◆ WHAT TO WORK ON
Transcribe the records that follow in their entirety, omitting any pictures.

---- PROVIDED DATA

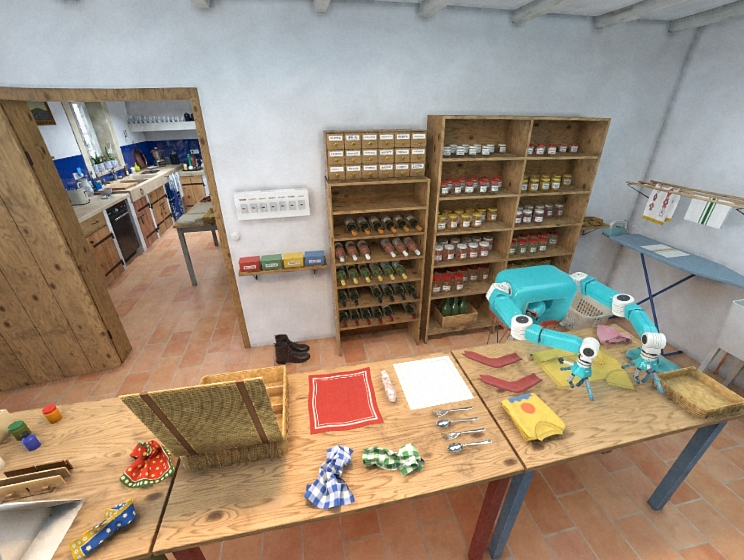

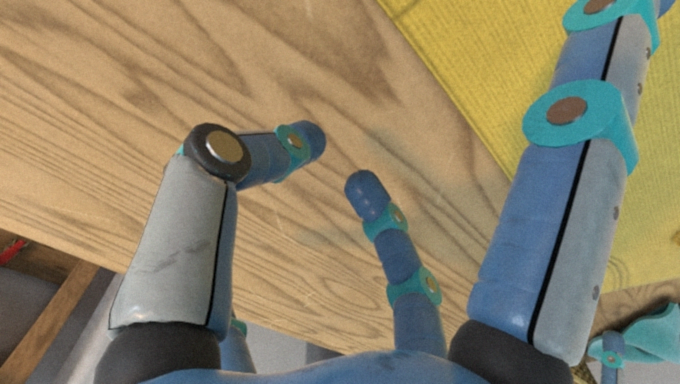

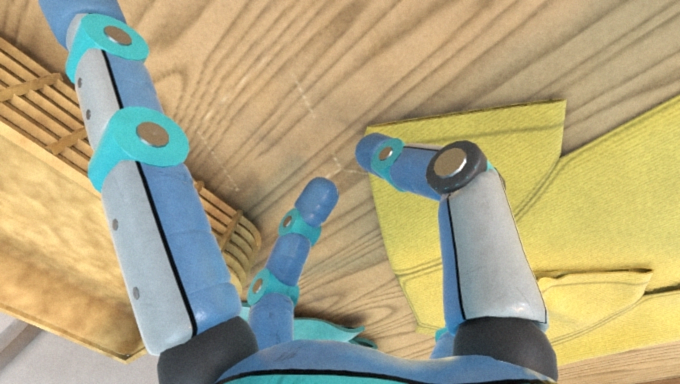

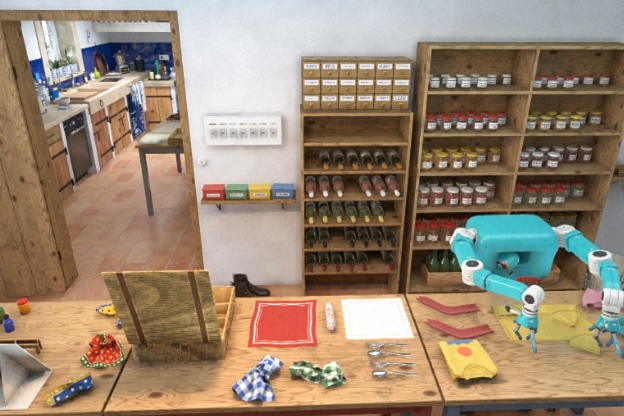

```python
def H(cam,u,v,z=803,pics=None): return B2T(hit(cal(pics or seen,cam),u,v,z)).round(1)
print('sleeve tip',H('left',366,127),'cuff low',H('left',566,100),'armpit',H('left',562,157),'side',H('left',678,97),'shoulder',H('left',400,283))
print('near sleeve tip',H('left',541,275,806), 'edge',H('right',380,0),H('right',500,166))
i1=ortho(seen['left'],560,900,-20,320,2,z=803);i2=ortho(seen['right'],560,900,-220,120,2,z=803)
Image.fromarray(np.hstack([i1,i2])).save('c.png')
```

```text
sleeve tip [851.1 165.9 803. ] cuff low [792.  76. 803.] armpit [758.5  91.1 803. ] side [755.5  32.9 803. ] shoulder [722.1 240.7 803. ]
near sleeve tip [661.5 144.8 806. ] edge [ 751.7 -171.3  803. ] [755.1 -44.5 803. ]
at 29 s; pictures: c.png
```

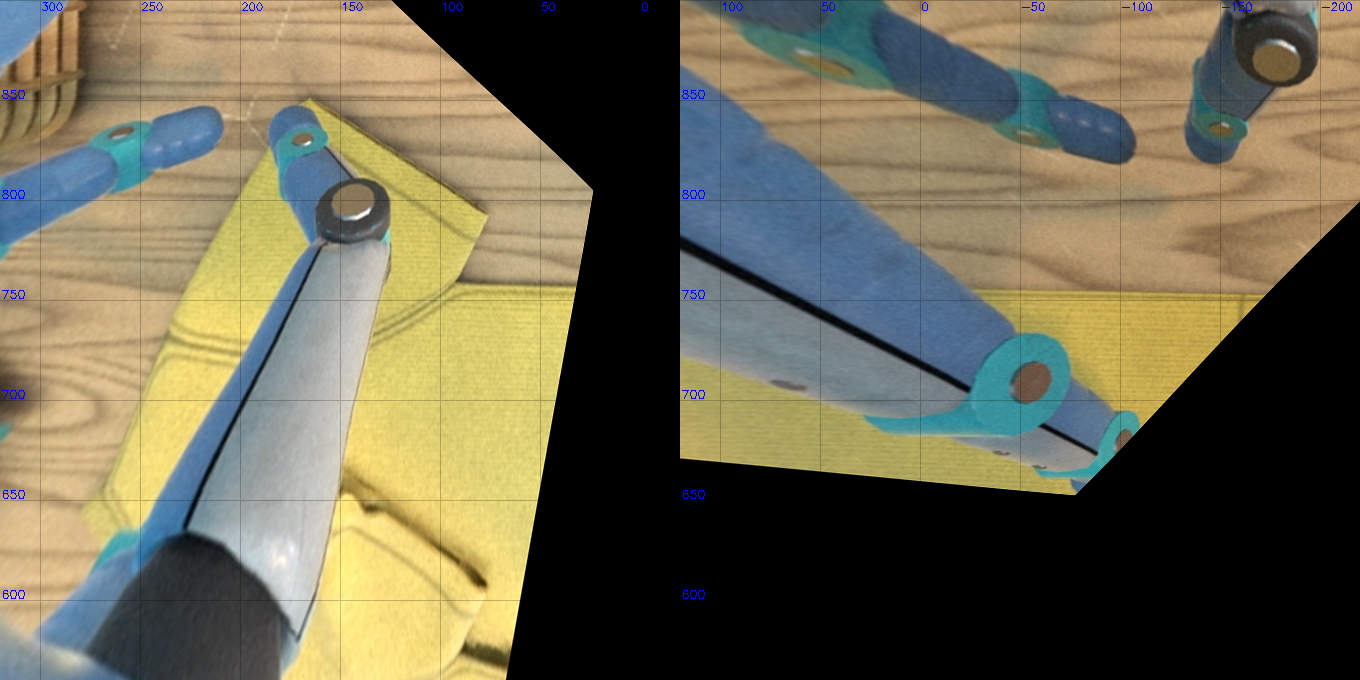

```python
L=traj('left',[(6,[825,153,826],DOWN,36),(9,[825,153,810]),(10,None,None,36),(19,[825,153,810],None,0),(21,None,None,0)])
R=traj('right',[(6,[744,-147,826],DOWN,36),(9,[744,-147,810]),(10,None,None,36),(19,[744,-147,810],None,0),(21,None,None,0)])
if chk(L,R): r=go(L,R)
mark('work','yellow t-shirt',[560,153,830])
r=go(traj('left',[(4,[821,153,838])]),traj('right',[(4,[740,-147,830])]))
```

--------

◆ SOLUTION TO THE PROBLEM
```python
def H(cam,u,v,z=803,pics=None): return B2T(hit(cal(pics or seen,cam),u,v,z)).round(1)
print('sleeve tip',H('left',366,127),'cuff low',H('left',566,100),'armpit',H('left',562,157),'side',H('left',678,97),'shoulder',H('left',400,283))
print('near sleeve tip',H('left',541,275,806), 'edge',H('right',380,0),H('right',500,166))
i1=ortho(seen['left'],560,900,-20,320,2,z=803);i2=ortho(seen['right'],560,900,-220,120,2,z=803)
Image.fromarray(np.hstack([i1,i2])).save('c.png')
```

```text
sleeve tip [851.1 165.9 803. ] cuff low [792.  76. 803.] armpit [758.5  91.1 803. ] side [755.5  32.9 803. ] shoulder [722.1 240.7 803. ]
near sleeve tip [661.5 144.8 806. ] edge [ 751.7 -171.3  803. ] [755.1 -44.5 803. ]
at 29 s; pictures: c.png
```


```python
L=traj('left',[(6,[825,153,826],DOWN,36),(9,[825,153,810]),(10,None,None,36),(19,[825,153,810],None,0),(21,None,None,0)])
R=traj('right',[(6,[744,-147,826],DOWN,36),(9,[744,-147,810]),(10,None,None,36),(19,[744,-147,810],None,0),(21,None,None,0)])
if chk(L,R): r=go(L,R)
mark('work','yellow t-shirt',[560,153,830])
r=go(traj('left',[(4,[821,153,838])]),traj('right',[(4,[740,-147,830])]))
```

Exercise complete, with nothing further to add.